Climat, écologie, société : les scénarios 2050 RTE, Ademe et Negawatt sont à jeter à la poubelle

Tous ces scénarios pour une neutralité carbone de l’économie en 2050 sont à côté de la plaque, indésirables, et ne peuvent pas marcher

jeudi 9 décembre 2021, par Les Indiens du Futur.

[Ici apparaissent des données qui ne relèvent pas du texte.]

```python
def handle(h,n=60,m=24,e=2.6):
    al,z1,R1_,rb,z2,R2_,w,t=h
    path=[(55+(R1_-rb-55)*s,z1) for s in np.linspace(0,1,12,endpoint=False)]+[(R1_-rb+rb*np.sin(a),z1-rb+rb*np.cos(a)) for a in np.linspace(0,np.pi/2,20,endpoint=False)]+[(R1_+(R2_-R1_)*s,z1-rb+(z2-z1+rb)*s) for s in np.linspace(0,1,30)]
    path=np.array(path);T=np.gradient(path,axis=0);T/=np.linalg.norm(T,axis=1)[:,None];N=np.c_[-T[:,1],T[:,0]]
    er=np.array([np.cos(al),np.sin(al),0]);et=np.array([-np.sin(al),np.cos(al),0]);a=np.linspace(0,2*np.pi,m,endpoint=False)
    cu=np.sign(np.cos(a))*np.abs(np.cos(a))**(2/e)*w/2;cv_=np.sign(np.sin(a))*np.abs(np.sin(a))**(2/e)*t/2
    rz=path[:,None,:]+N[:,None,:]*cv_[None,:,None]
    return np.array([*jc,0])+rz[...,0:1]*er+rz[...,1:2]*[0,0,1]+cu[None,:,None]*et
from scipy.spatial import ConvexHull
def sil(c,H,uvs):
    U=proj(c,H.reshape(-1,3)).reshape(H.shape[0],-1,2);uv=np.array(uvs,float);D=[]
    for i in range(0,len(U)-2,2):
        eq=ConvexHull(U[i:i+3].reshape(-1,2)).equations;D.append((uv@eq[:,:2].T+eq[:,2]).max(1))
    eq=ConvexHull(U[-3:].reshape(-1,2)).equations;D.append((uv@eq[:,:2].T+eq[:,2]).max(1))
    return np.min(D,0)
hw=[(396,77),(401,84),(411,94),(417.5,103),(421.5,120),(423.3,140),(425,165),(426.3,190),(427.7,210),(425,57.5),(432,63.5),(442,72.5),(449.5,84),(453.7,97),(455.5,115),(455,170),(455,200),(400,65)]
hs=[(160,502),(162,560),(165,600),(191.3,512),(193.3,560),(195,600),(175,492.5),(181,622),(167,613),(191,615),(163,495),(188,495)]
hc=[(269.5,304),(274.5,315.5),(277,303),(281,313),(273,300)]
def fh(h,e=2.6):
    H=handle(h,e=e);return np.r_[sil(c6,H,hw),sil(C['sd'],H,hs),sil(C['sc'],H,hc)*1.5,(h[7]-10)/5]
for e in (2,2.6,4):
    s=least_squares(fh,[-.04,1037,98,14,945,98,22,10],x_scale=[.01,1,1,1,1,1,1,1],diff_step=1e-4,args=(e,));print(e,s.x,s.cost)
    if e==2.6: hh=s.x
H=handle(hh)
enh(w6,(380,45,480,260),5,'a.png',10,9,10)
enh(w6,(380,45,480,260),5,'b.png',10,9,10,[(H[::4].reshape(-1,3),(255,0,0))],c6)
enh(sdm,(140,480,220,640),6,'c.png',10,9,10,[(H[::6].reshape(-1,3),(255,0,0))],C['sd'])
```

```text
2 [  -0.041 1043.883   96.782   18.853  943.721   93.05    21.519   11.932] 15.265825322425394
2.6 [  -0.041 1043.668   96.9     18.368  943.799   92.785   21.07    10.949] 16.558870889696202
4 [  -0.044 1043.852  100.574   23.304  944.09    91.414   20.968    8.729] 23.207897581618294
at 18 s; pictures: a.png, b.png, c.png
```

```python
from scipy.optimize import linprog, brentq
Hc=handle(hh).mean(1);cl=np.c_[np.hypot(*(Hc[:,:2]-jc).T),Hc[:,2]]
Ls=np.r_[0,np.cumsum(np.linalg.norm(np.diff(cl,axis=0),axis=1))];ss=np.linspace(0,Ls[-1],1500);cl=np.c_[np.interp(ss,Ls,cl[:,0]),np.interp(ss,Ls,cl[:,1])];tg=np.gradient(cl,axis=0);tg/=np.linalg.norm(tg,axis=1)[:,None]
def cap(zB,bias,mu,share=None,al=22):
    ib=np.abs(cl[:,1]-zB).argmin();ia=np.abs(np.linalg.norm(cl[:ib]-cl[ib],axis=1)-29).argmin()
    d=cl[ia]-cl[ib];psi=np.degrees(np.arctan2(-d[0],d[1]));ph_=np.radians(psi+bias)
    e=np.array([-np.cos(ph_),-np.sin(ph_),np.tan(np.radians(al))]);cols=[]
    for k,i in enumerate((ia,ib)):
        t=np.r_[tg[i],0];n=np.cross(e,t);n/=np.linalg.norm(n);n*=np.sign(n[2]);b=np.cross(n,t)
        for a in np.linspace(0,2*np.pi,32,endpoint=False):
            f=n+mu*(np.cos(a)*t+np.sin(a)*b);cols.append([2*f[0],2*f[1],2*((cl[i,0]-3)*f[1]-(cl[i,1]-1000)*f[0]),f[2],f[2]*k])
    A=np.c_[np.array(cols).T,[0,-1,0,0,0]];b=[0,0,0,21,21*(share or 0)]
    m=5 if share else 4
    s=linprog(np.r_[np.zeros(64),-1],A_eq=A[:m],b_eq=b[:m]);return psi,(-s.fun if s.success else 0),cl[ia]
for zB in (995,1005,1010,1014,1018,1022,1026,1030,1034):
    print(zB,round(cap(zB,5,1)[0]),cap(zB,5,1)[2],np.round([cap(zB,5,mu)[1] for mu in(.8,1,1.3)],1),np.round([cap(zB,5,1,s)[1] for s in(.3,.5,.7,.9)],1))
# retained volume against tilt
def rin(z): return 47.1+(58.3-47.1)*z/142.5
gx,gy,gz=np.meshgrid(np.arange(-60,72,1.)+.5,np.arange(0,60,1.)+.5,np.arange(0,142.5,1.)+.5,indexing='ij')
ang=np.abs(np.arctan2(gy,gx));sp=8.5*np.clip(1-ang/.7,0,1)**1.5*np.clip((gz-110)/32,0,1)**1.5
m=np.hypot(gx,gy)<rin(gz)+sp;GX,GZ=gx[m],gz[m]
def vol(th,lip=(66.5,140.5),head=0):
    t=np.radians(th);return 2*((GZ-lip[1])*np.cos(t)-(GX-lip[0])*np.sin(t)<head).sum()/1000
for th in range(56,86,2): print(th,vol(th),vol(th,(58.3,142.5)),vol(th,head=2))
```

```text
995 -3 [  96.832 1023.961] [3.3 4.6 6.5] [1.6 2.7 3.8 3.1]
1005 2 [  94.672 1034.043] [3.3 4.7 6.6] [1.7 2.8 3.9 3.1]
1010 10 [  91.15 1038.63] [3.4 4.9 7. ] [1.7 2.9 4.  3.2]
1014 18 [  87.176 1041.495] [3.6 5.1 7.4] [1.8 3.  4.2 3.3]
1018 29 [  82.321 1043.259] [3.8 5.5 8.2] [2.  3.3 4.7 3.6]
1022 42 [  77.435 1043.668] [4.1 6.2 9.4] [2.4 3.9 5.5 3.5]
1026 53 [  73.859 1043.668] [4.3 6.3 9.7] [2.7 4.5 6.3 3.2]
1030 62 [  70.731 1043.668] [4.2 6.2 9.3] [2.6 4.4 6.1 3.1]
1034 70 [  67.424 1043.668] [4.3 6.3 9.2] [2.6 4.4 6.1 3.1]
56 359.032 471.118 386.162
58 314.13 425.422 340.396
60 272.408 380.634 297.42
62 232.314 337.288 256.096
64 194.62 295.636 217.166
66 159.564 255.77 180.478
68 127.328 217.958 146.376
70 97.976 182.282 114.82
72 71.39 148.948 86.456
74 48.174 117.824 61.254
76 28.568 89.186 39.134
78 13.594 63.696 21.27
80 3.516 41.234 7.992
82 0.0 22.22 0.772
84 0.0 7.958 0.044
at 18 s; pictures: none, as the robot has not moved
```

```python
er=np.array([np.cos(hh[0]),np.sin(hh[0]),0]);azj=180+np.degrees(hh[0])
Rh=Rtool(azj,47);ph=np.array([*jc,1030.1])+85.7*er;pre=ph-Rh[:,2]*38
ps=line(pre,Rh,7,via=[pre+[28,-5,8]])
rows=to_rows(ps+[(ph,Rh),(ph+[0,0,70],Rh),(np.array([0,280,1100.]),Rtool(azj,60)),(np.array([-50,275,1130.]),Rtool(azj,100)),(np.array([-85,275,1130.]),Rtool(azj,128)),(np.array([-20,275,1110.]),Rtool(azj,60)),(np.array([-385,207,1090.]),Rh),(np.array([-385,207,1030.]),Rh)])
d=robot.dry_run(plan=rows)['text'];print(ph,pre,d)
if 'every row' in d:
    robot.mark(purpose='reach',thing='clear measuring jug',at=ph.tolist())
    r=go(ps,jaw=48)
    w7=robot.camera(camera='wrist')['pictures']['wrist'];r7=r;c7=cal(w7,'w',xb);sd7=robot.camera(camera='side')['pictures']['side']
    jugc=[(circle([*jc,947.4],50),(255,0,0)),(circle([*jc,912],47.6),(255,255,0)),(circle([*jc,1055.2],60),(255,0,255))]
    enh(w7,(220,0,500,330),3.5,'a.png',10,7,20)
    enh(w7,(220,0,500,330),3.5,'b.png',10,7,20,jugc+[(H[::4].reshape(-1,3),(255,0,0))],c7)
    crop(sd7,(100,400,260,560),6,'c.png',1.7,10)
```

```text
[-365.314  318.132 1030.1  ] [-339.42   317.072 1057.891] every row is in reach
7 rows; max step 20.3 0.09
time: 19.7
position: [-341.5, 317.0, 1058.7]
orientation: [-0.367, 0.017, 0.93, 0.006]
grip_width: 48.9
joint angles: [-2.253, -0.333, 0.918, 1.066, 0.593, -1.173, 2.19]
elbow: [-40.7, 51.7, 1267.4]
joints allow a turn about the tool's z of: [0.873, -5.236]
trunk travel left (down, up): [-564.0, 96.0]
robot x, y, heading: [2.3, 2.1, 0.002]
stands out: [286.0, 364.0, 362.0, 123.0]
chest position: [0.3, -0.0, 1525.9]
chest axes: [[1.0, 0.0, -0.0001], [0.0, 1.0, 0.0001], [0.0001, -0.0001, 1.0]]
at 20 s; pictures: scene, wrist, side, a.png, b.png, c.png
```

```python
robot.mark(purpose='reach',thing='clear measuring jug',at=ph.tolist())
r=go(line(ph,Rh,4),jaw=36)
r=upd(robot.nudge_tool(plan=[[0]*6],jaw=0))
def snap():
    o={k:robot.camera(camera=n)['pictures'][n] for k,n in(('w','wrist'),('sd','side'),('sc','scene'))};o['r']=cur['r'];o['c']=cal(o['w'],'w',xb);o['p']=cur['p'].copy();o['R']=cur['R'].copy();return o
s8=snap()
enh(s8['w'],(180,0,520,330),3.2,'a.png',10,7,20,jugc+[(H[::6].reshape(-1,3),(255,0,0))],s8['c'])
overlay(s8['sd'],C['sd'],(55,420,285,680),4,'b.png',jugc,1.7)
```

Cet automne, c’est la saison des scénarios pour la neutralité carbone à l’horizon 2050 : l’ADEME, RTE et Négawatt ont tous pondu divers scénarios sensés décarboner l’économie et les énergies utilisées, dans le but de nous vendre une durabilité de la civilisation industrielle :

  • Scénarios ADEME : Végétarisme, logements rénovés, technologies vertes… les scénarios pour une neutralité carbone en 2050 - Rénovation des logements, baisse de la consommation de viande, fiscalité environnementale... Dans un épais rapport, l’Ademe a dessiné quatre scénarios capables de conduire la France vers la neutralité carbone en 2050. Reste à les mettre en place. (...) Écueil majeur, mais révélateur de la déconnexion entre les différents enjeux écologiques : si la question du « vivant » est évoquée comme centrale, elle ne l’est que dans sa forme « morte » — consommation alimentaire humaine ou celle des animaux d’élevage, valorisation des végétaux en tant que biomasse, etc. En fait, aucun chiffrage précis n’est donné sur les impacts de ces projections sur la biodiversité et les écosystèmes. L’eau n’est également abordée que par l’entrée « irrigation ». Rien n’est dit sur les capacités des nappes et des stockages d’abonder dans le futur.
  • Scénarios RTE : L’air de rien, RTE défend une France nucléaire - RTE, le gestionnaire du réseau de transport d’électricité haute tension, a présenté six scénarios de production d’électricité pour 2050. Si tous prévoient d’atteindre la « neutralité carbone », la moitié font la part belle au nucléaire. Mais RTE n’a retenu qu’une hypothèse, sans étudier la trajectoire « sobriété ». Ce tour de passe-passe est critiqué par les écologistes.
  • Scénarios Négawatt : Un avenir sans nucléaire est possible, selon Négawatt - L’association Négawatt a présenté son scénario 2022 pour une France à la production électrique entièrement renouvelable et sans nucléaire d’ici 2050. Elle espère que ses propositions, urgentes à mettre en œuvre, seront reprises par les candidats à l’élection présidentielle.
Climat, écologie, société : les rapports énergétiques RTE, Ademe et Negawatt sont à jeter à la poubelle
Avant 2030, la consommation du charbon va exploser

Le problème, c’est qu’aucun de ces jolis scénarios centrés sur la question des émissions de CO2 ne se préoccupent sérieusement des destructions écologiques directes exercées par la civilisation industrielle, ni n’interrogent le rapport social capitaliste ou la forme Etat.
Ces scénarios sont donc en grande partie du vent.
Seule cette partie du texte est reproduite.